In line with expectations, the RBA has decided to keep the cash rate at 0.25 of a percentage point. According to Finder, 85 per cent of experts predicted a hold of the cash rate, while the remaining 15 per cent predicted a cut to 0.1 of a percentage point.
In forecasting a hold of the cash rate, CreditorWatch chief executive and chief economist Harley Dale said the decision is appropriate given that the RBA already has measures in place to support Australian businesses.
“The appropriate focus today is on fiscal policy, with the federal budget being brought down this evening,” Mr Dale said.
“RBA governor Philip Lowe has repeatedly called on state and territory governments to step up to the plate in terms of spending and investment, to assist in generating the economic recovery Australia requires.
“In due course, the RBA will likely reduce the OCR to 0.10 [of a percentage point], but today wasn’t the day.
“Tonight, it is the turn of the federal government to set out a clear agenda for recovery in what is the most important fiscal update in close to a century.”
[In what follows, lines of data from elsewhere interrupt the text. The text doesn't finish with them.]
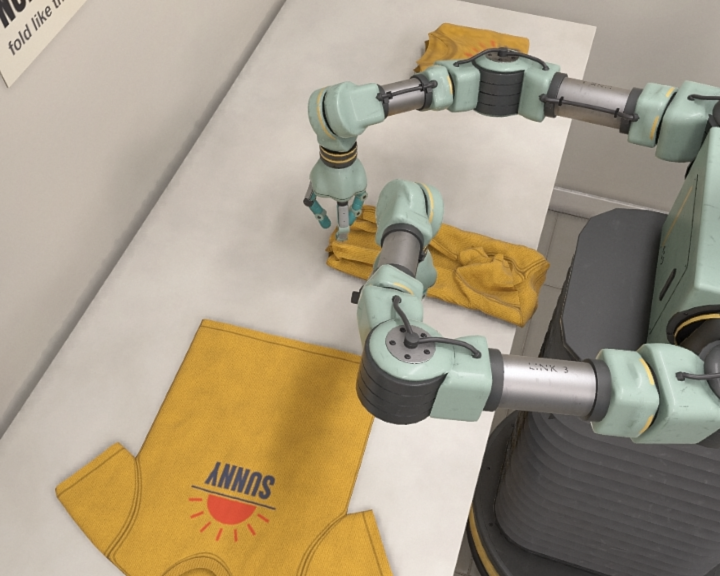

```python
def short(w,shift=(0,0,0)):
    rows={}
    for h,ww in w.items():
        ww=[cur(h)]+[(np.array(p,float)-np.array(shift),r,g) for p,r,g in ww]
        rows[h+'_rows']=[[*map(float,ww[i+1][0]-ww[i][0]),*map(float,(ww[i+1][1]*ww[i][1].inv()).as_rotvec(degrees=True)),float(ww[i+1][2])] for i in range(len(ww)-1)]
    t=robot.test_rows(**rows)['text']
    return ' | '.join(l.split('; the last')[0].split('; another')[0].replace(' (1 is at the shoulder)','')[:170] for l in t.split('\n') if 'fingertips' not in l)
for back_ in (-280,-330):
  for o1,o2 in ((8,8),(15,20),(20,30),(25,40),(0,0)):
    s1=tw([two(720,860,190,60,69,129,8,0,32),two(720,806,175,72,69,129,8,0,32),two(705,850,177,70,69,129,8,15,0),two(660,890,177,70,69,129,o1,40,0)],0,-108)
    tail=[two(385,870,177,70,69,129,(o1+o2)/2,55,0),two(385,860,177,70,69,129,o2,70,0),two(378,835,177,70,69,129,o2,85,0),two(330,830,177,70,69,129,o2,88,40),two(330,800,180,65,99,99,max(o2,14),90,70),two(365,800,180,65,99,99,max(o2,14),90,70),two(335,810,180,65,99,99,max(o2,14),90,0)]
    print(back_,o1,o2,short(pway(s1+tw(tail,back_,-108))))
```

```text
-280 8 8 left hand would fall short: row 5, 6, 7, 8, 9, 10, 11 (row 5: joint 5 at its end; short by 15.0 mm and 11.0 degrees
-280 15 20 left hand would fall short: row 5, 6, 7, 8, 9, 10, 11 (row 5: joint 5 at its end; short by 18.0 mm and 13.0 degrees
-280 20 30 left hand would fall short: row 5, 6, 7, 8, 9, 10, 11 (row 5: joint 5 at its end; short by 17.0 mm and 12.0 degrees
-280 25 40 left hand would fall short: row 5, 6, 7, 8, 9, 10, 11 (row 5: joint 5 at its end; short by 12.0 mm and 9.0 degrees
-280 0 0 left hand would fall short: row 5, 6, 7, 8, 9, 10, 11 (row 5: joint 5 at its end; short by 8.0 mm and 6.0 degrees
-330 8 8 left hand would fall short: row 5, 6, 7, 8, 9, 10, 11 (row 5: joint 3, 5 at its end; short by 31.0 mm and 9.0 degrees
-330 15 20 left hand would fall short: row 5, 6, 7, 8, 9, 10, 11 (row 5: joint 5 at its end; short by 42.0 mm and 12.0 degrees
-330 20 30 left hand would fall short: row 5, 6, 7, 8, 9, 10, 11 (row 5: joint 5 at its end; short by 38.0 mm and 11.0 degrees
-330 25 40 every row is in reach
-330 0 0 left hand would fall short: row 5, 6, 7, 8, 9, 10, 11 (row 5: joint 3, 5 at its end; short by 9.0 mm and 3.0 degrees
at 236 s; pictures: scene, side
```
Griffith University economics professor Tony Makin said the biggest risk to recovery in coming quarters will be an appreciating exchange rate should significantly higher government spending be unveiled in the 2020–21 federal budget.
“International capital inflow reflecting foreigners buying bonds issued to fund the budget deficit strengthens the exchange rate, other things equal, as any good macroeconomics textbook tells us,” Mr Makin said.
“Further debt monetisation (printing money) by the RBA will offset this pressure but continue to cause asset price inflation. In the longer term (18–24 months away), goods and services inflation would normally accelerate as the economy rebounds.”